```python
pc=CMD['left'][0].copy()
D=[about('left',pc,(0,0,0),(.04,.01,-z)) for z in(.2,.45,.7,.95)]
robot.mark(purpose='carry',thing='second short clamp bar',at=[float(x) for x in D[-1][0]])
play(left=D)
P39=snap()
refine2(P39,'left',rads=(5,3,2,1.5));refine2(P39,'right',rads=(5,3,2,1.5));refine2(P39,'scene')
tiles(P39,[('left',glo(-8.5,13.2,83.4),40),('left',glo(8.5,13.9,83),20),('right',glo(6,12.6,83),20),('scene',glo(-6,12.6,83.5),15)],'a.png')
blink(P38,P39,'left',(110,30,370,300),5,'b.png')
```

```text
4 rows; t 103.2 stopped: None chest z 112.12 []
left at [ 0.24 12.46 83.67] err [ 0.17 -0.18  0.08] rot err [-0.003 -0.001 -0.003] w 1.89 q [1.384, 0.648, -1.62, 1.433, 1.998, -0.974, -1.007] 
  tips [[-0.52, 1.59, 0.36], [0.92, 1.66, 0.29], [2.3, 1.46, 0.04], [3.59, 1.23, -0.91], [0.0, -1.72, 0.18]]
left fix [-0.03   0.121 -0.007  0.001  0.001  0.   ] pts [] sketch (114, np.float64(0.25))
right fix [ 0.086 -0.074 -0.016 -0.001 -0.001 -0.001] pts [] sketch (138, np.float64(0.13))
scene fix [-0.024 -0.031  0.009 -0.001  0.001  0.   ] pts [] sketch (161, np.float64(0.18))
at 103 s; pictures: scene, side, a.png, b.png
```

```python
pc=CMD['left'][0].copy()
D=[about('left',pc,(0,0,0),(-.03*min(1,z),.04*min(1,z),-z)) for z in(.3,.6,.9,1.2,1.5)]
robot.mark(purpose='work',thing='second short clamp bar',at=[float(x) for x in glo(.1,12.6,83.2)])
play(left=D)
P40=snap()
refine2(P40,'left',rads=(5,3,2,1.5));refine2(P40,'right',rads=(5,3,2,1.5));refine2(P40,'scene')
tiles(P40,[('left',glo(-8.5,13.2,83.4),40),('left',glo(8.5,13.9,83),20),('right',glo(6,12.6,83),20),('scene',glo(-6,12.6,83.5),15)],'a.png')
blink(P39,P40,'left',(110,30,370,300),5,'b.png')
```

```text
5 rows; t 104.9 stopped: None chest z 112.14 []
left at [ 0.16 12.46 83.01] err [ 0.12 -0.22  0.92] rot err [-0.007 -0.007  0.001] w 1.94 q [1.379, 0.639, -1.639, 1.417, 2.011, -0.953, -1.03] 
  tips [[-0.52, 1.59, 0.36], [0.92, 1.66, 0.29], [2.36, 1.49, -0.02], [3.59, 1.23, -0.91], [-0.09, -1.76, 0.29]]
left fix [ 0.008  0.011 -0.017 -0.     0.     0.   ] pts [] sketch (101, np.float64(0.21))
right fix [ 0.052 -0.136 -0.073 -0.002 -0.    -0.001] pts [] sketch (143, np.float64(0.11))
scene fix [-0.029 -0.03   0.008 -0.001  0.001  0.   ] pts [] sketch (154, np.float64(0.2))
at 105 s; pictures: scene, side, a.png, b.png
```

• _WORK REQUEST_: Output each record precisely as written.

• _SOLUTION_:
```python
pc=CMD['left'][0].copy()
D=[about('left',pc,(0,0,0),(.04,.01,-z)) for z in(.2,.45,.7,.95)]
robot.mark(purpose='carry',thing='second short clamp bar',at=[float(x) for x in D[-1][0]])
play(left=D)
P39=snap()
refine2(P39,'left',rads=(5,3,2,1.5));refine2(P39,'right',rads=(5,3,2,1.5));refine2(P39,'scene')
tiles(P39,[('left',glo(-8.5,13.2,83.4),40),('left',glo(8.5,13.9,83),20),('right',glo(6,12.6,83),20),('scene',glo(-6,12.6,83.5),15)],'a.png')
blink(P38,P39,'left',(110,30,370,300),5,'b.png')
```

```text
4 rows; t 103.2 stopped: None chest z 112.12 []
left at [ 0.24 12.46 83.67] err [ 0.17 -0.18  0.08] rot err [-0.003 -0.001 -0.003] w 1.89 q [1.384, 0.648, -1.62, 1.433, 1.998, -0.974, -1.007] 
  tips [[-0.52, 1.59, 0.36], [0.92, 1.66, 0.29], [2.3, 1.46, 0.04], [3.59, 1.23, -0.91], [0.0, -1.72, 0.18]]
left fix [-0.03   0.121 -0.007  0.001  0.001  0.   ] pts [] sketch (114, np.float64(0.25))
right fix [ 0.086 -0.074 -0.016 -0.001 -0.001 -0.001] pts [] sketch (138, np.float64(0.13))
scene fix [-0.024 -0.031  0.009 -0.001  0.001  0.   ] pts [] sketch (161, np.float64(0.18))
at 103 s; pictures: scene, side, a.png, b.png
```

```python
pc=CMD['left'][0].copy()
D=[about('left',pc,(0,0,0),(-.03*min(1,z),.04*min(1,z),-z)) for z in(.3,.6,.9,1.2,1.5)]
robot.mark(purpose='work',thing='second short clamp bar',at=[float(x) for x in glo(.1,12.6,83.2)])
play(left=D)
P40=snap()
refine2(P40,'left',rads=(5,3,2,1.5));refine2(P40,'right',rads=(5,3,2,1.5));refine2(P40,'scene')
tiles(P40,[('left',glo(-8.5,13.2,83.4),40),('left',glo(8.5,13.9,83),20),('right',glo(6,12.6,83),20),('scene',glo(-6,12.6,83.5),15)],'a.png')
blink(P39,P40,'left',(110,30,370,300),5,'b.png')
```

```text
5 rows; t 104.9 stopped: None chest z 112.14 []
left at [ 0.16 12.46 83.01] err [ 0.12 -0.22  0.92] rot err [-0.007 -0.007  0.001] w 1.94 q [1.379, 0.639, -1.639, 1.417, 2.011, -0.953, -1.03] 
  tips [[-0.52, 1.59, 0.36], [0.92, 1.66, 0.29], [2.36, 1.49, -0.02], [3.59, 1.23, -0.91], [-0.09, -1.76, 0.29]]
left fix [ 0.008  0.011 -0.017 -0.     0.     0.   ] pts [] sketch (101, np.float64(0.21))
right fix [ 0.052 -0.136 -0.073 -0.002 -0.    -0.001] pts [] sketch (143, np.float64(0.11))
scene fix [-0.029 -0.03   0.008 -0.001  0.001  0.   ] pts [] sketch (154, np.float64(0.2))
at 105 s; pictures: scene, side, a.png, b.png
```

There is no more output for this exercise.